What makes a “doer” i.e. someone who gets stuff done? The kind of person you want on your team every time. The kind of person whose team you want to be on.
Fitness, sleep, energy. Pace, delivery, cycle time. Decision making, leadership, success. Fitness, sleep, energy. Pace, delivery, cycle time……
I’ve been thinking about these words and what sequence they fall in, if they are to make a virtuous circle.
And entrepreneurialism and passion, but I’ll save those for another day.
So what makes a “doer”, a leader who gets stuff done?
One can be high energy, decide quickly and deliver nothing. You can work fast and get no output that affects an internal or external customer. You can lead by listening intently, but ultimately you demonstrate deaf ears if you get nothing done as a result of listening.
There’s no right answer but here’s a way to think about it:
Fitness: exercise your body ever few days to stimulate the right chemicals round your brain, to give you stamina, to just switch off. Exercise works, even if it’s walking meeting or two, rather than sitting down all day.
Sleep: Working late can thin your sleep. Early alarms can thin your sleep. Everyone has their own rhythms that work for them. Doing both can start to show. Would you follow a knackered leader?
Energy: So if you work 60 or 70 hours a week then which part of your week are you going to take back and use for fitness, for sleep and for yourself and your family? Notice how leaders have many interests. Leaders do put family first without guilt. Width, depth. In and out of work. Curiosity needs exercising. Your time is yours to decide on – have you noticed?
So if I have fitness, sleep and energy, I’m at base camp as a leader.
Pace can be a subjective thing. Tortoise or hare – which is your style? Do you plan slowly and move quickly, or skip planning and move about a lot, to see where you get? Or assess, build what’s needed and act when all is in place? Do you have sufficient impatience, high and even unreasonable expectations of people and what’s possible? But nothing you wouldn’t do yourself.
Delivery. Easily confused. Easy to test. Who’s your external customer, who’s your internal customer. Did something affect the external customer yet? How much? Of what value to them? Delivery only counts if it gets through to them.
Cycle time. From the moment you started, how long did it take to affect the external customer? Did they know you were doing it for them?
So if I have pace, delivery that customers feel and short cycle times then I’m in the zone.
Decision making. At a personal or a business level. Is it true that any decision is better than no decision?
Many people could do worse than decide poorly. Many businesses have armies of people not making decisions in PowerPoint and Excel factories. At least getting stuff wrong quickly leads to learning. So if stuck, decide what to test quickly, small scale, low risk but make progress and move towards bigger decisions. Fast.

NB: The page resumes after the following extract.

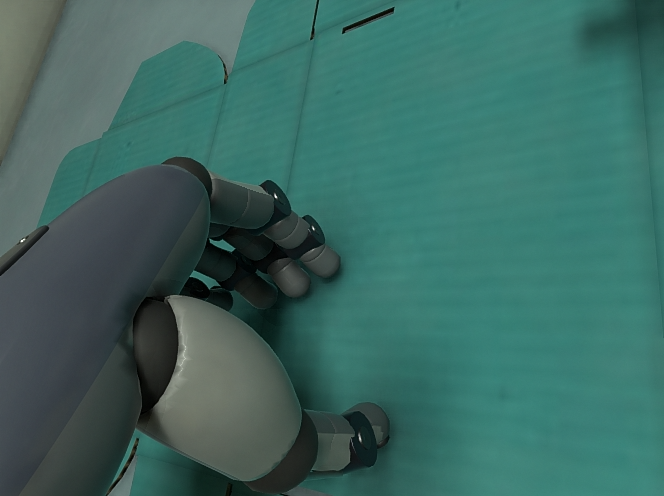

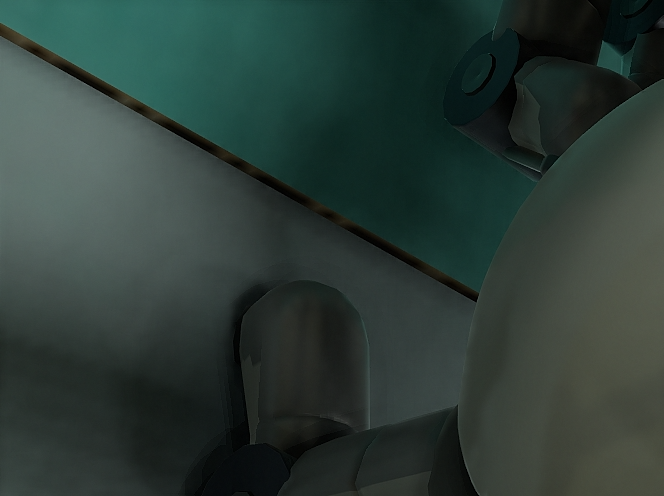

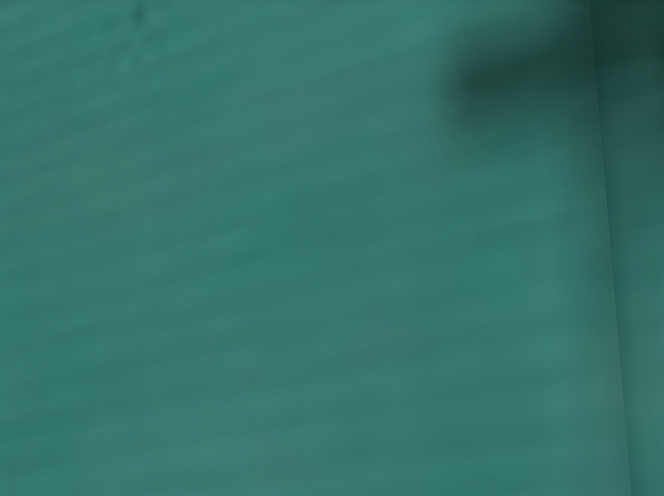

Many businesses are happy to examine and change processes. But designing high speed decisions in complex businesses is a science many have not discovered. They go undesigned. But it’s a high impact area. Think about it. Leave your processes to people who do the work. Solve the decision problems for them.
Leadership – well, if you’ve got all the other words cracked, surely you’ve cracked it? Anything else? Hmmm…..another time, another story.
Success – surely it follows good leadership. Success removes pressure, gives you choices. Time and energy are easier to change. Virtuous circle restarts.
So 9 words to think about in this blog. So where does my title come in “Actions speak louder than ears”?
If there’s one thing I see in smart leaders it is their ability to hold attention, even spread awe, with their acute listening. Few words used, but those words represent what people have said and not just what that leader thought before they heard those words. And because they really listened they find it hard not to act. Whereas many leaders listen through their own mental model, filtering out anything that doesn’t agree with their point of view. People can sense it, hear it. People experience lack of action. By definition, people have to experience action from “doers”.